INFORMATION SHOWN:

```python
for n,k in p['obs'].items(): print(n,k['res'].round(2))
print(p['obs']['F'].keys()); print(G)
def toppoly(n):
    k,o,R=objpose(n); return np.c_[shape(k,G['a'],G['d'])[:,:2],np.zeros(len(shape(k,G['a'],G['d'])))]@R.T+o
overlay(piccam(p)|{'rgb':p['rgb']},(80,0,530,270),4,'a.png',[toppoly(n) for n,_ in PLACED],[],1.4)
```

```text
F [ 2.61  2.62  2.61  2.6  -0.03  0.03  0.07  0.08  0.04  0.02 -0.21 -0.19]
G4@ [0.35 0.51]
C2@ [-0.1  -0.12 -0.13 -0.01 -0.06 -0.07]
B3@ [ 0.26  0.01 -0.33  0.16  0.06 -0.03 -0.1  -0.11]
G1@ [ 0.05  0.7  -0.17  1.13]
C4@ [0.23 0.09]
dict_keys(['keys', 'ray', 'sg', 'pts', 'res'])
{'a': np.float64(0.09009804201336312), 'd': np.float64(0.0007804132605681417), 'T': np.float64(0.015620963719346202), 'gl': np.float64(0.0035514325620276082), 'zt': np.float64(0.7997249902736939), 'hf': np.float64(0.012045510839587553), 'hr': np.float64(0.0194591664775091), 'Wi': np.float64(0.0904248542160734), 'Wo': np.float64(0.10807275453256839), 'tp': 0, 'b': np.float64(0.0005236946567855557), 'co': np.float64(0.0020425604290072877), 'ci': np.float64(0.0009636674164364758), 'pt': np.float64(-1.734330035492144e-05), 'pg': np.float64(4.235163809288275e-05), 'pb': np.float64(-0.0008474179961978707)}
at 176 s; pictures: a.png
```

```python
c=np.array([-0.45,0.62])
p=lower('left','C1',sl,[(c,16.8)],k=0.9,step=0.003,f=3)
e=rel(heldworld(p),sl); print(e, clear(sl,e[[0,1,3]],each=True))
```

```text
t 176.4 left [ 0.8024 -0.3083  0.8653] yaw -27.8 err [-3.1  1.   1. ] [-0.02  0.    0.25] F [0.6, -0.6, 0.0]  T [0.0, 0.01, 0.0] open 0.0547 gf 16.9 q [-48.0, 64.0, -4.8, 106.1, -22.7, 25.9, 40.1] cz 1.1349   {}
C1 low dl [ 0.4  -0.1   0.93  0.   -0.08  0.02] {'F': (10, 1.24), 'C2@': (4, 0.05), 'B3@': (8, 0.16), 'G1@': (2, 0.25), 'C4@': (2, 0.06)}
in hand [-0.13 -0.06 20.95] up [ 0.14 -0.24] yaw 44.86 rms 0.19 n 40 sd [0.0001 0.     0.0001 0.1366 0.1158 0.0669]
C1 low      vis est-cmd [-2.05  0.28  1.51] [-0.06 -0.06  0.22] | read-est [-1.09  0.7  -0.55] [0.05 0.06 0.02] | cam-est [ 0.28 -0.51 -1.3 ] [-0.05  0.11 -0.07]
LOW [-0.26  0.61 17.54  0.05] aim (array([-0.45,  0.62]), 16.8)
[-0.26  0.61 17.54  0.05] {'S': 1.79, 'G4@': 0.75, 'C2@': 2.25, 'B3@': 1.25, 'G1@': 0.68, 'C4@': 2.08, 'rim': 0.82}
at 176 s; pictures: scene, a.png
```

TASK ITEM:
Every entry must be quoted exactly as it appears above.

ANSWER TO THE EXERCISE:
```python
for n,k in p['obs'].items(): print(n,k['res'].round(2))
print(p['obs']['F'].keys()); print(G)
def toppoly(n):
    k,o,R=objpose(n); return np.c_[shape(k,G['a'],G['d'])[:,:2],np.zeros(len(shape(k,G['a'],G['d'])))]@R.T+o
overlay(piccam(p)|{'rgb':p['rgb']},(80,0,530,270),4,'a.png',[toppoly(n) for n,_ in PLACED],[],1.4)
```

```text
F [ 2.61  2.62  2.61  2.6  -0.03  0.03  0.07  0.08  0.04  0.02 -0.21 -0.19]
G4@ [0.35 0.51]
C2@ [-0.1  -0.12 -0.13 -0.01 -0.06 -0.07]
B3@ [ 0.26  0.01 -0.33  0.16  0.06 -0.03 -0.1  -0.11]
G1@ [ 0.05  0.7  -0.17  1.13]
C4@ [0.23 0.09]
dict_keys(['keys', 'ray', 'sg', 'pts', 'res'])
{'a': np.float64(0.09009804201336312), 'd': np.float64(0.0007804132605681417), 'T': np.float64(0.015620963719346202), 'gl': np.float64(0.0035514325620276082), 'zt': np.float64(0.7997249902736939), 'hf': np.float64(0.012045510839587553), 'hr': np.float64(0.0194591664775091), 'Wi': np.float64(0.0904248542160734), 'Wo': np.float64(0.10807275453256839), 'tp': 0, 'b': np.float64(0.0005236946567855557), 'co': np.float64(0.0020425604290072877), 'ci': np.float64(0.0009636674164364758), 'pt': np.float64(-1.734330035492144e-05), 'pg': np.float64(4.235163809288275e-05), 'pb': np.float64(-0.0008474179961978707)}
at 176 s; pictures: a.png
```

```python
c=np.array([-0.45,0.62])
p=lower('left','C1',sl,[(c,16.8)],k=0.9,step=0.003,f=3)
e=rel(heldworld(p),sl); print(e, clear(sl,e[[0,1,3]],each=True))
```

```text
t 176.4 left [ 0.8024 -0.3083  0.8653] yaw -27.8 err [-3.1  1.   1. ] [-0.02  0.    0.25] F [0.6, -0.6, 0.0]  T [0.0, 0.01, 0.0] open 0.0547 gf 16.9 q [-48.0, 64.0, -4.8, 106.1, -22.7, 25.9, 40.1] cz 1.1349   {}
C1 low dl [ 0.4  -0.1   0.93  0.   -0.08  0.02] {'F': (10, 1.24), 'C2@': (4, 0.05), 'B3@': (8, 0.16), 'G1@': (2, 0.25), 'C4@': (2, 0.06)}
in hand [-0.13 -0.06 20.95] up [ 0.14 -0.24] yaw 44.86 rms 0.19 n 40 sd [0.0001 0.     0.0001 0.1366 0.1158 0.0669]
C1 low      vis est-cmd [-2.05  0.28  1.51] [-0.06 -0.06  0.22] | read-est [-1.09  0.7  -0.55] [0.05 0.06 0.02] | cam-est [ 0.28 -0.51 -1.3 ] [-0.05  0.11 -0.07]
LOW [-0.26  0.61 17.54  0.05] aim (array([-0.45,  0.62]), 16.8)
[-0.26  0.61 17.54  0.05] {'S': 1.79, 'G4@': 0.75, 'C2@': 2.25, 'B3@': 1.25, 'G1@': 0.68, 'C4@': 2.08, 'rim': 0.82}
at 176 s; pictures: scene, a.png
```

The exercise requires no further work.